从表1可知,当KT与NAA浓度分别为0.1 mg/L和0.05 mg/L时,眼子菜茎段的诱导出芽数最低,为2.7个,综合评分为27分;当KT与NAA浓度分别为0.05 mg/L和0.1 mg/L时,眼子菜茎段的诱导出芽数最高,为13个,评分为100分。综合分析,当KT/NAA浓度比为较低时,有利于眼子菜芽的诱导,当KT/NAA浓度比为较高时,对眼子菜芽的诱导有一定的抑制作用。
表1 不同浓度KT和NAA处理眼子菜的出芽诱导状况
由于第8天后部分培养瓶中叶片数量较多,难以观察记录指标,故以第8天的记录数据进行指标评分。从表2可知,E1处理的评分最高,为72.4分,出芽数、生长叶片数和根状茎数均最大,分别为5.3个、9张和8.3节; H1处理的综合评分最低,为21.4分,其出芽数、生长叶片数和根状茎节分别为1.3个、2.5张和2.8节。综合分析,当6-BA浓度为1 mg/L,NAA浓度为0.05 mg/L,不添加无菌水或无菌营养液时,有利于眼子菜的增殖培养;当6-BA浓度为1 mg/L,NAA浓度为0.1 mg/L,不添加无菌水或无菌营养液时,眼子菜的增殖培养效果差。
表2 不同处理眼子菜的增殖培养状况
从表3可知,K2处理的综合评分最高,为76.2分,其出芽数、叶片数、根状茎数和生根数分别为5.7个、15.0张、8.7条和13.7条。G1处理的综合评分最低,为17.8分,其出芽数、叶片数、根状茎数和生根数分别为0.8个、4.5张、1.8条和1.8节。综合分析,当培养基中无机盐、有机质等含量较少,IBA浓度较低,添加无菌水时,有利于眼子菜根的诱导培养;当培养基中无机盐、有机质等含量较高,IBA浓度较高时,对根的诱导培养有一定的抑制作用。

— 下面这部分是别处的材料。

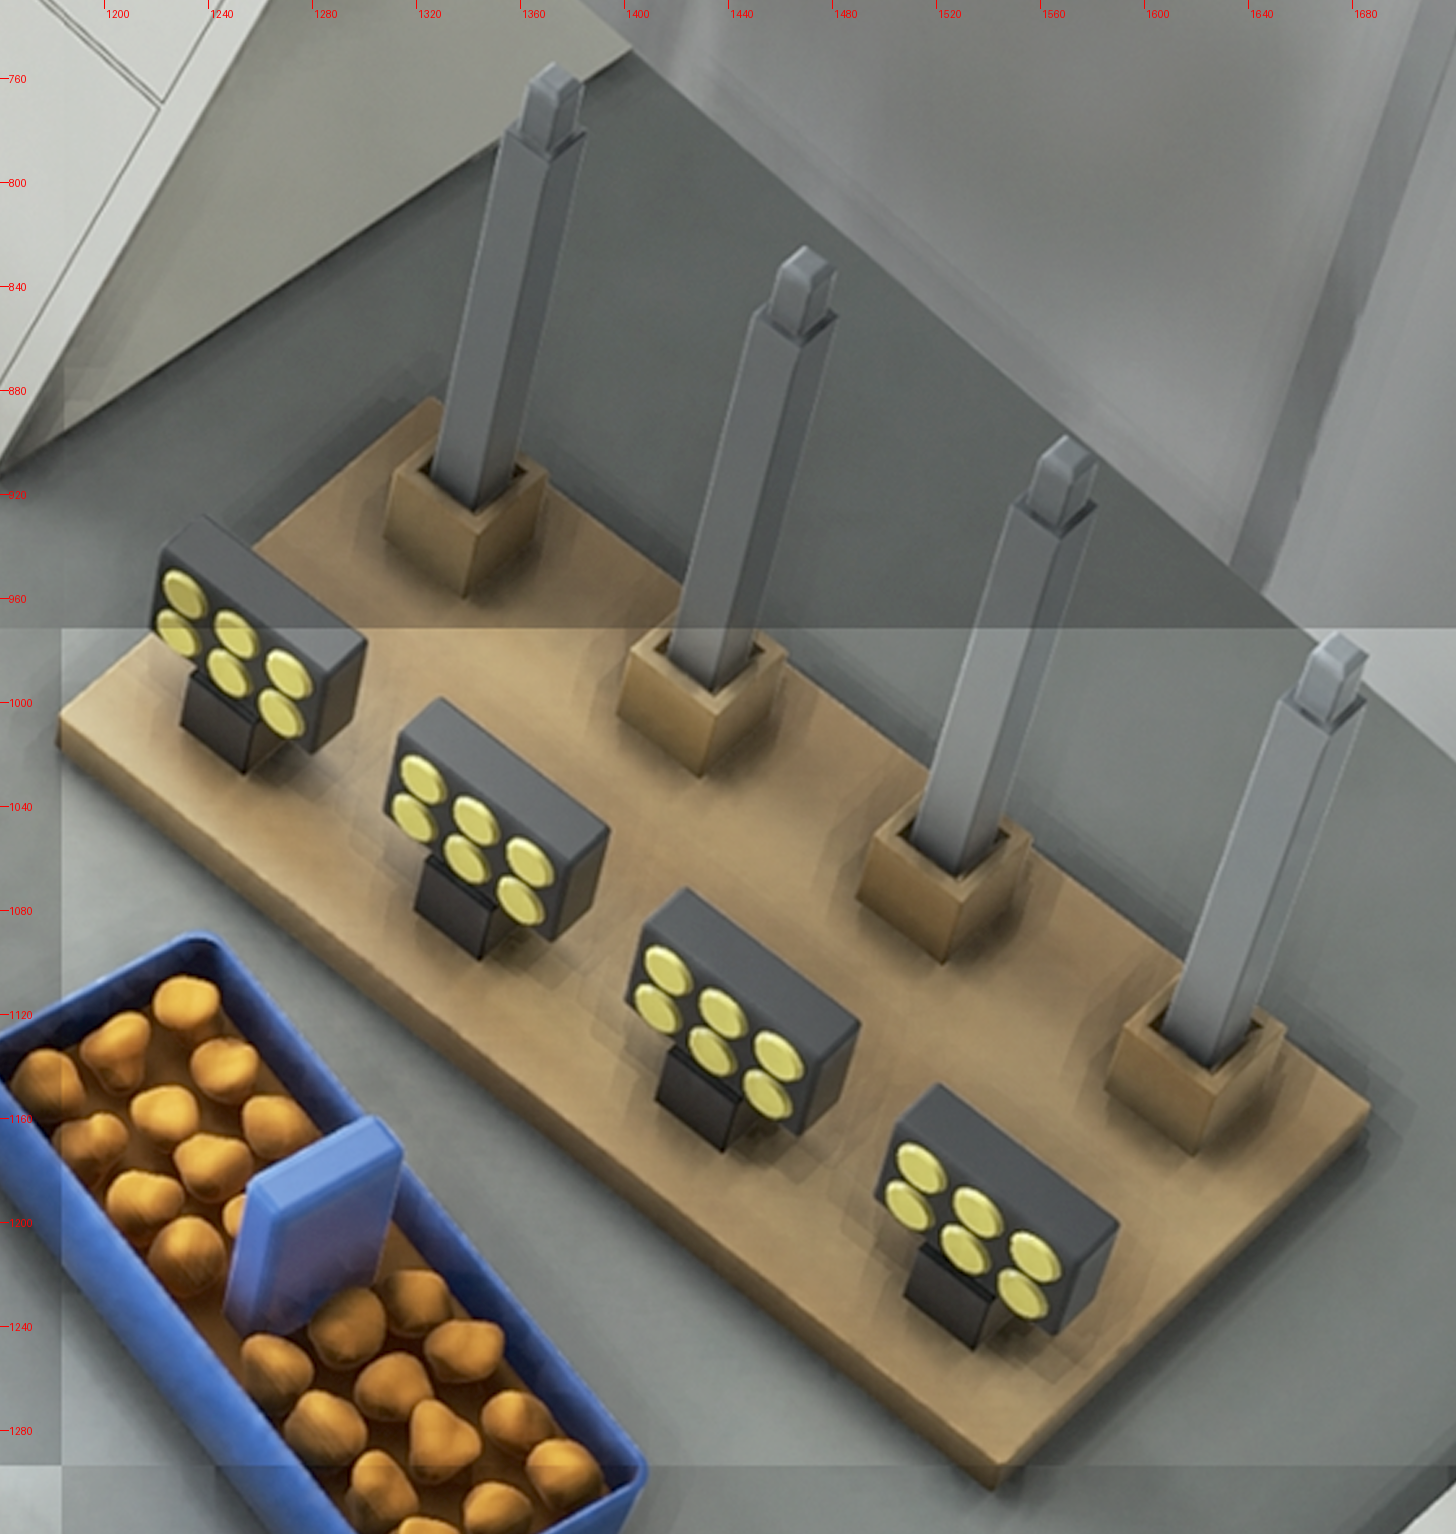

炼苗结束后将组培苗移栽于带有泥土的水箱中,放置在温室阴凉处,常规管理。10 d后统计移栽成活率为98%。
表3 不同处理眼子菜的生根培养状况
研究表明,眼子菜芽的最佳诱导培养基为MS+KT 0.05 mg/L+NAA 0.1 mg/L,该条件下的出芽数为10个,大部分形成不定芽,诱导能力很好;眼子菜的最佳增殖培养基为MS+6-BA 1 mg/L+NAA 0.05 mg/L,其出芽数、叶片数和根状茎数分别为5.3个,9张和8.3节;眼子菜的最佳生根培养基为1/2MS+IBA 0.5 mg/L+无菌水,其出芽数、叶片数、根状茎数和生根数分别为5.7个,15.0张、8.7节和13.7根;眼子菜茎的组培苗在模拟水田环境中存活率高,为98%,无需其他处理。

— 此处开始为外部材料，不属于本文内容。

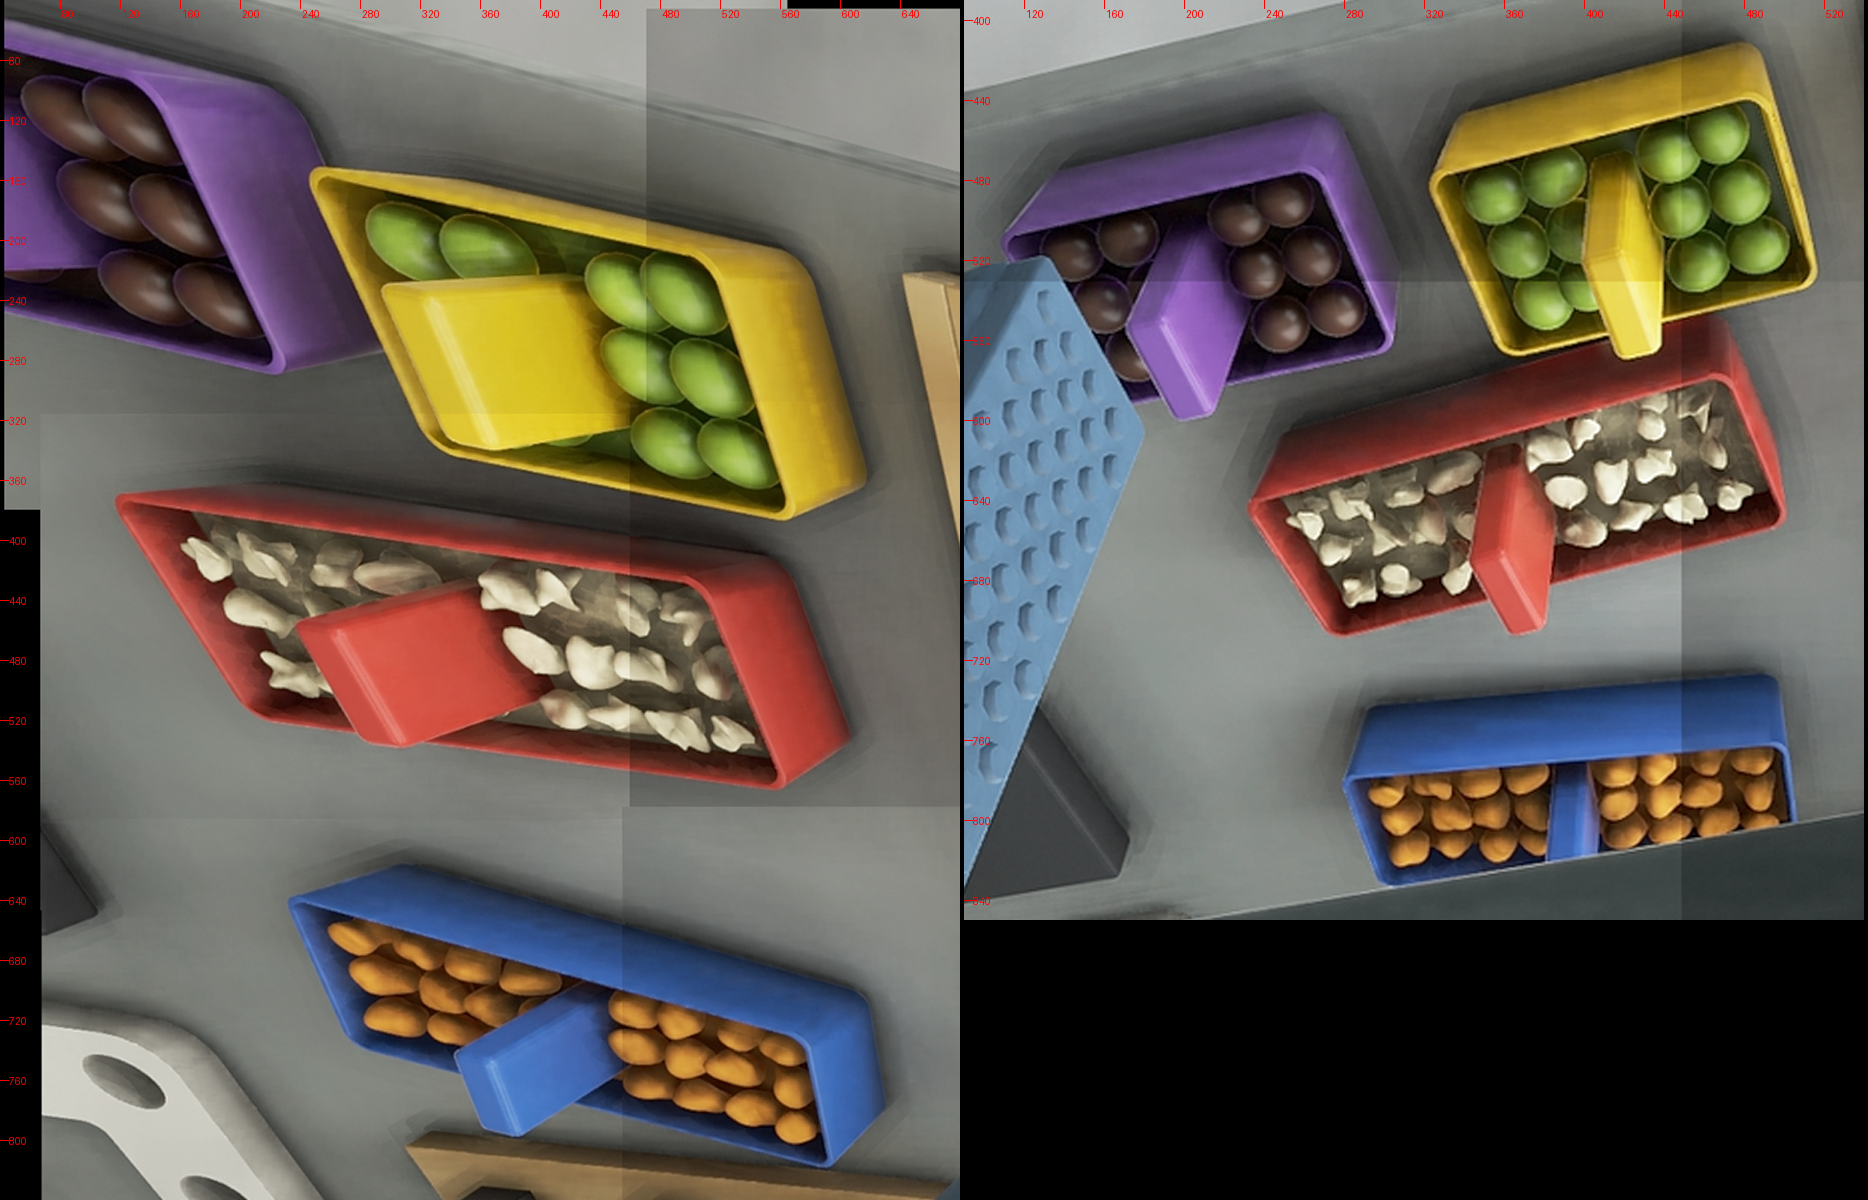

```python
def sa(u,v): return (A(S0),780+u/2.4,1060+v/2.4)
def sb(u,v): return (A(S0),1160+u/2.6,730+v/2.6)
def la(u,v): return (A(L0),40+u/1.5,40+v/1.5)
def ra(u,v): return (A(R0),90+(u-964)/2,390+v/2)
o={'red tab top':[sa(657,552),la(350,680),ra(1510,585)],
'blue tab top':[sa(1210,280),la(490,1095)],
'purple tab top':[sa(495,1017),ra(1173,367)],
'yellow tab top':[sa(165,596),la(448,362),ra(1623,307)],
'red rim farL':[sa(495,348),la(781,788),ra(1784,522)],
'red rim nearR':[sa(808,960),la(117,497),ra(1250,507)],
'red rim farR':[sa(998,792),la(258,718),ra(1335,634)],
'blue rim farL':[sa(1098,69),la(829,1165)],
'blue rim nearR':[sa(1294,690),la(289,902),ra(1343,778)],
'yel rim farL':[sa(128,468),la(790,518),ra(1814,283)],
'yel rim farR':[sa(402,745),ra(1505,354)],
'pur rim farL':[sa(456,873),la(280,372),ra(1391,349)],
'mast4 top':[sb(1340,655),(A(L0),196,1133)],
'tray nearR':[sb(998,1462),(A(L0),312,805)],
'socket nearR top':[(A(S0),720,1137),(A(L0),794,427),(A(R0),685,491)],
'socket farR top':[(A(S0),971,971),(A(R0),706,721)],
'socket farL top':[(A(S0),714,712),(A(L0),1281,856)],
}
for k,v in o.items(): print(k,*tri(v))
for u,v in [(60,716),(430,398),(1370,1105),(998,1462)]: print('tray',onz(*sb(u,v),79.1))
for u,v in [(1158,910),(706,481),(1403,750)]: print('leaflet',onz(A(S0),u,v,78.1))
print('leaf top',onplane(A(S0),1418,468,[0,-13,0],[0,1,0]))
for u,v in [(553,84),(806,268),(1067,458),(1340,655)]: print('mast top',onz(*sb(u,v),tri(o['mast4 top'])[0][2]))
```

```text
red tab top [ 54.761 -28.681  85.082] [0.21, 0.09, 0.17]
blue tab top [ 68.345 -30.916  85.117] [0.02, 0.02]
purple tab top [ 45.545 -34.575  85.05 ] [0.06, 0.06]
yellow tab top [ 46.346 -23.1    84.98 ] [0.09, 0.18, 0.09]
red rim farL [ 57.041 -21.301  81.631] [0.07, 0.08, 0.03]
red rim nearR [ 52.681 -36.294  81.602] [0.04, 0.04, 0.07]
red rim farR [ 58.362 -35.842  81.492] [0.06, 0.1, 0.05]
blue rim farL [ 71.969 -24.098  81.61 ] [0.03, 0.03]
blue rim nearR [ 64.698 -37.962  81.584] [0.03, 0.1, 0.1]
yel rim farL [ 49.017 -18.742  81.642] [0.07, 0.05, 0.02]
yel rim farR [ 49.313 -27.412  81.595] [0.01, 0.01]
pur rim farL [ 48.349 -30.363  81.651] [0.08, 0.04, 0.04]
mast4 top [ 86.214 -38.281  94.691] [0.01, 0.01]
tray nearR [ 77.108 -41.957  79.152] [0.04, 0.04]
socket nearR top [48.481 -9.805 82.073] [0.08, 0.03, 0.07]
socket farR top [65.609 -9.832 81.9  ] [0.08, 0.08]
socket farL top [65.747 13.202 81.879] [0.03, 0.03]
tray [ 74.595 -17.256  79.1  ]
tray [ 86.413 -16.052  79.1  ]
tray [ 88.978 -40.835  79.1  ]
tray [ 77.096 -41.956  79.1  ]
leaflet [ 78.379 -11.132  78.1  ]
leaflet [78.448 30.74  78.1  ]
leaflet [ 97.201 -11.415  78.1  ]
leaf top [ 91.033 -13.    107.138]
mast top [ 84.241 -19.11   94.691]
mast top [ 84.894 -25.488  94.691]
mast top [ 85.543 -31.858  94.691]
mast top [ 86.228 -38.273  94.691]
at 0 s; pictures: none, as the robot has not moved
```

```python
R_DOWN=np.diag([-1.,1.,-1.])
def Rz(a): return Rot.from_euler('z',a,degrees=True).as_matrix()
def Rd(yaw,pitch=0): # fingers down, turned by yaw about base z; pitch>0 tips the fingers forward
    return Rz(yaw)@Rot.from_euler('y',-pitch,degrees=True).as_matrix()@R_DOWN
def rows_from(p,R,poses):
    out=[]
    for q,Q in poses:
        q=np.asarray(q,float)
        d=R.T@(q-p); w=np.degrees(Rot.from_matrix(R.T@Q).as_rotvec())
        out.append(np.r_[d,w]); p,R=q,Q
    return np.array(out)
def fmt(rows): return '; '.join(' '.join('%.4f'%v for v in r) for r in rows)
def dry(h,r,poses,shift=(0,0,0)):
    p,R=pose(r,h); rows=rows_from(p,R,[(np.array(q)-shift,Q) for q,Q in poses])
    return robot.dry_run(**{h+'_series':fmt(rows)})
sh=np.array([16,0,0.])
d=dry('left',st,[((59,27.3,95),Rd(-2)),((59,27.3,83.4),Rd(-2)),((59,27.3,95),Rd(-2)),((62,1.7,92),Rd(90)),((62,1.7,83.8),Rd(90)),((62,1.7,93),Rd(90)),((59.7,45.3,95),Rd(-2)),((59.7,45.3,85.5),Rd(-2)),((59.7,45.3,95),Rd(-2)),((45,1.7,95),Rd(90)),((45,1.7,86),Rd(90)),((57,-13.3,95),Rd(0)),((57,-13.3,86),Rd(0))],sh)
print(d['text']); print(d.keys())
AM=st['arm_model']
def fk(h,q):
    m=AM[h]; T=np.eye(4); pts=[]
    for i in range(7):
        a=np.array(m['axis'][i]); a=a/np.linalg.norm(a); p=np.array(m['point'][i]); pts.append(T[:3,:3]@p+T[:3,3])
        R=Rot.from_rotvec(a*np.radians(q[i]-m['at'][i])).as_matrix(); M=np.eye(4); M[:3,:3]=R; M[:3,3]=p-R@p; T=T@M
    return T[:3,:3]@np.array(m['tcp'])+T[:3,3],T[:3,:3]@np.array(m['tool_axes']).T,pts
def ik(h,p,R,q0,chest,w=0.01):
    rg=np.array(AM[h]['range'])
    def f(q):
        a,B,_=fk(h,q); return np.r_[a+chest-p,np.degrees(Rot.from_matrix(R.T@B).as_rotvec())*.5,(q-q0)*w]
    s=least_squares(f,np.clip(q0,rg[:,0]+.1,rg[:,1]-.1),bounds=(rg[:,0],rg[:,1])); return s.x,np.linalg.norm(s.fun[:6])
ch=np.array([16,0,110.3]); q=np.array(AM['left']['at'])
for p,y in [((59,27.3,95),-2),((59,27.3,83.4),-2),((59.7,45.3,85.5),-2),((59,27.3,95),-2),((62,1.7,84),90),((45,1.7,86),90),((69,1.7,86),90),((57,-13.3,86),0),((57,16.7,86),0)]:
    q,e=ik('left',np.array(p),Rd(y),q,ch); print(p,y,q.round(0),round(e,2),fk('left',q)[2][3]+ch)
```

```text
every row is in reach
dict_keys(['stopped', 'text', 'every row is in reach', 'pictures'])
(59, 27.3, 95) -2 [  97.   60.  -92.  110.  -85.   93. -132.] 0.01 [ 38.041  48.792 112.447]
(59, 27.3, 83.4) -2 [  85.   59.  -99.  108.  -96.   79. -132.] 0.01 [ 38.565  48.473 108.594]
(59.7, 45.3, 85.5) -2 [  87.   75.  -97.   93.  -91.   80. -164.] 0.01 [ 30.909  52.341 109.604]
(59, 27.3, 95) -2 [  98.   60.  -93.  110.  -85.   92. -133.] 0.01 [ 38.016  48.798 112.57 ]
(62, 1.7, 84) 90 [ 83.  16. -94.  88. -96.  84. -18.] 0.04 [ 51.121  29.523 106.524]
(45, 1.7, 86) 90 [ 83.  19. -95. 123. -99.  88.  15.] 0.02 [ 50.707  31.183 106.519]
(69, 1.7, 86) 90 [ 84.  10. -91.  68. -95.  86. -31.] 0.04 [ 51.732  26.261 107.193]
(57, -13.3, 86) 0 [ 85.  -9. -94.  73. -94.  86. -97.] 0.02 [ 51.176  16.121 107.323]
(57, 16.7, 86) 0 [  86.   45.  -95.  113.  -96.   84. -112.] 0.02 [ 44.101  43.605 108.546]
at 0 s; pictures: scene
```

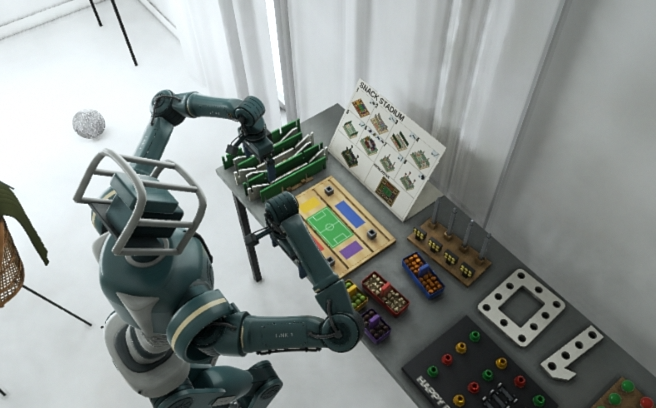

眼子菜的组织培养材料存在不易消毒、操作等特点,在培养过程中对组培苗进行观察记录时受制约因素较多,很难准确地对植株生长状况进行评定。试验在参考前人研究其他植物组织培养的基础上,对各培养阶段的眼子菜指标给予评分,再进行分析,能较为客观地反映各处理间的总体差异,得到的试验结果更加客观和具有说服力。

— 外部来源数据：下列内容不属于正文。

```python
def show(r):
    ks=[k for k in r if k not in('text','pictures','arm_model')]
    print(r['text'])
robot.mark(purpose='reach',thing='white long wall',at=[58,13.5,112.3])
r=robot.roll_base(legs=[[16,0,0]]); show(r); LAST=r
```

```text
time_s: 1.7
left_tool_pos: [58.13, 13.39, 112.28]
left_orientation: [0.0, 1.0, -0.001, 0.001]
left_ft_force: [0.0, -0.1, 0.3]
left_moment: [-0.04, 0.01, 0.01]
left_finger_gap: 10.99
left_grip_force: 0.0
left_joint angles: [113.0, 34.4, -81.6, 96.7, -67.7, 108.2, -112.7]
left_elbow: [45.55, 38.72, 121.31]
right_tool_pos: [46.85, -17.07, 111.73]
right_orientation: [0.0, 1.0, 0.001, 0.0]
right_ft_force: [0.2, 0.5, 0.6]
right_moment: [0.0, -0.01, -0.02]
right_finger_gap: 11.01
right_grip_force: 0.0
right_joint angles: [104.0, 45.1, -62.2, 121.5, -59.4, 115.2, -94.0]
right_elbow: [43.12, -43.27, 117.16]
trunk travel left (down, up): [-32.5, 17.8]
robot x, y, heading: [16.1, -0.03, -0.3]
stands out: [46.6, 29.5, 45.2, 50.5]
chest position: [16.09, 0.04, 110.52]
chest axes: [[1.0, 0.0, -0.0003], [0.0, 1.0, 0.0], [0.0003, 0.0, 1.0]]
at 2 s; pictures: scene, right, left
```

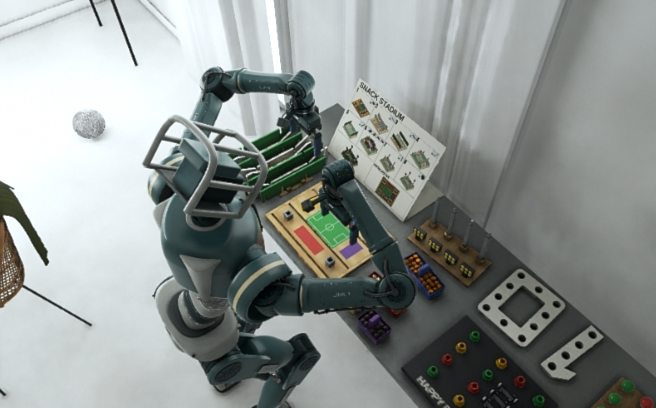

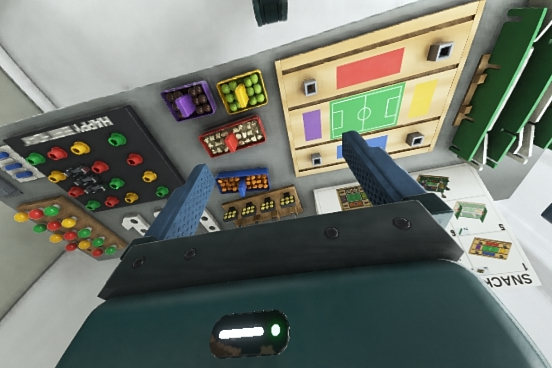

研究在参考同属植物竹叶眼子菜的组织培养方法的基础上,对生长调节剂浓度进行了调整,在增殖培养和生根培养时考虑到眼子菜的水生环境,特别制造了液态环境(添加无菌水或无菌营养液)。通过试验初步探索出眼子菜茎的组织培养方案,构建了以眼子菜茎为外植体诱导分化成苗的快繁体系,为后续眼子菜同属植物组织培养的研究提供一定的研究基础和技术支撑。
眼子菜资源分布广、蕴藏量大,对农业生产危害严重,但其药理方面的研究报道相对较少。若在成分、药理等研究跟进的情况下,对该资源进行开发利用,农业上将会找到另一种治理眼子菜的途径。